As Claudius predicts in his last speech to the Senate, “The man who dwells by the pool (Jack Pulman) shall open (Robert) Graves, and we shall live again.”

I cannot tell you what an impact it had on us. It was a shared experience, a metaphor, almost a myth to help explain life. We quoted it often, even in British accents. We saw that culture and history, far from excluding us country bumpkins, could be a tool and a refuge, even a weapon if need be. I walked away from it feeling that I had grown up some and my knowledge of life broadened. It certainly expanded our horizons at the time.

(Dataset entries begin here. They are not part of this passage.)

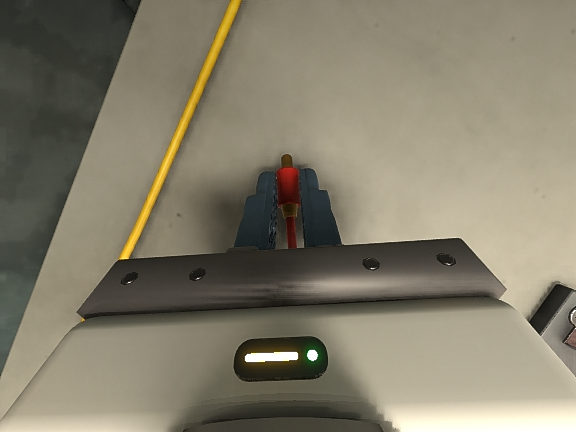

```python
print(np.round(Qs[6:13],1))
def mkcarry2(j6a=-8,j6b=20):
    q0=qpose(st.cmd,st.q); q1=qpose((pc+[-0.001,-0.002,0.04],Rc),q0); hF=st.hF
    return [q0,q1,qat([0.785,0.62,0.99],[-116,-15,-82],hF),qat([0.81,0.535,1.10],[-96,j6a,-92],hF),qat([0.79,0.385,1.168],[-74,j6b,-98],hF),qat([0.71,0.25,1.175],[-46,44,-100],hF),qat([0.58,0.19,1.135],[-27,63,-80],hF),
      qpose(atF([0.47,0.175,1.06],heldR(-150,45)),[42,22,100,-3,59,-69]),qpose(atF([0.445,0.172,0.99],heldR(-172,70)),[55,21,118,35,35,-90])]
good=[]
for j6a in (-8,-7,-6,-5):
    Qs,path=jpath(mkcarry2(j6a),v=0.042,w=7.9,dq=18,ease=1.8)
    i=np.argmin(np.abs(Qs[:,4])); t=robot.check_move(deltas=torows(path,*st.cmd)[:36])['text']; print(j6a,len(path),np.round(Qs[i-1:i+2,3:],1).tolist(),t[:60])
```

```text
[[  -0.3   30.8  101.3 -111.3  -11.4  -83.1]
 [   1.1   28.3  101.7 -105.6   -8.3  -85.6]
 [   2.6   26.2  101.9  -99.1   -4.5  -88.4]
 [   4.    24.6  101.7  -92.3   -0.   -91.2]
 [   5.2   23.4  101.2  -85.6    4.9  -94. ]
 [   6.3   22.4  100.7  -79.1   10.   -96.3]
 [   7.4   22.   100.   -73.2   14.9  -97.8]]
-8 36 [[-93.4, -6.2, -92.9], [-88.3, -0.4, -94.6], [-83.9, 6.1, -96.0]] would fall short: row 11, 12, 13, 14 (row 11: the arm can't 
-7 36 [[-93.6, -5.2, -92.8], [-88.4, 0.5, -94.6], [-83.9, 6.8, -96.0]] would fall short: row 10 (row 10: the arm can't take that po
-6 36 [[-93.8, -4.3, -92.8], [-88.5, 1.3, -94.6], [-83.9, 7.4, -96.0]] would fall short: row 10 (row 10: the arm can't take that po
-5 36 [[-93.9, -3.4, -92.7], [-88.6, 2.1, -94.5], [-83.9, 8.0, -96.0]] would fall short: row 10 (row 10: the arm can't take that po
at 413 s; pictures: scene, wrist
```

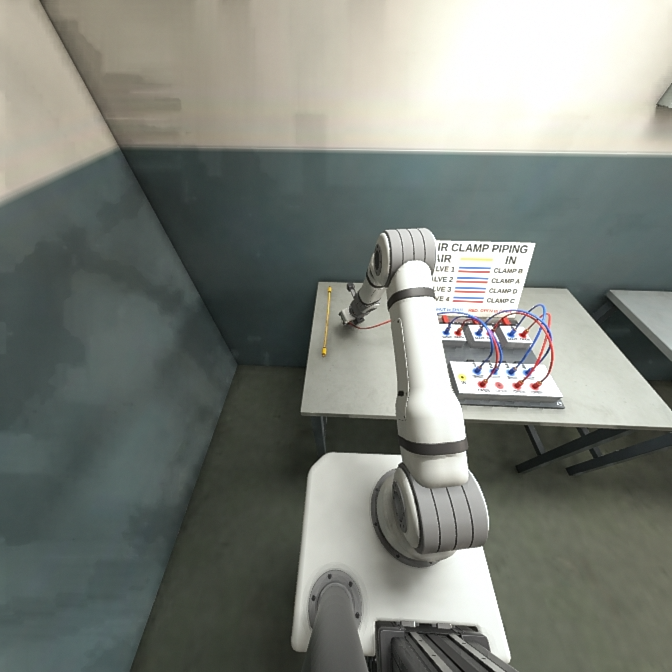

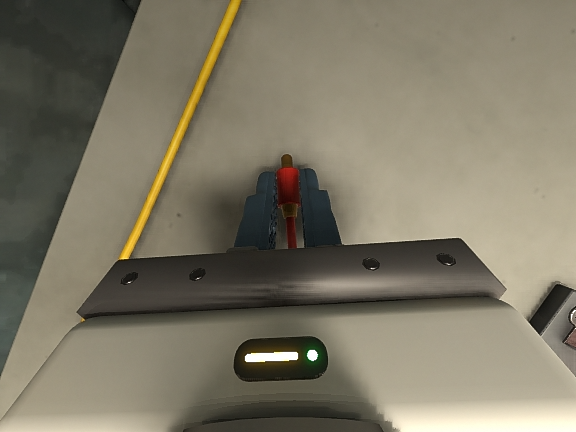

And it has continued to be a cultural influence. Shows like The Sopranos, Game of Thrones, House of Cards, Dynasty, and of course Rome are all claimed to have Claudius DNA in their inspiration. Although these days occasionally mocked for its low production values (you can sometimes see the seams of the prosthetic makeup, especially on high-definition TV, and the background sets become very familiar over the 13-episode span) it has seldom if ever been equaled in the quality of the acting and staging, and once the story gets rolling belief is easily suspended, even now.

Well, today is Sunday. What I wouldn't give to be gathered around the table back at Loop Drive tonight, eating spaghetti with the family again, especially those that are gone, looking forward to another epic jaunt into Imperial Rome. But fragments of that dream are still available, and the memory is very sweet.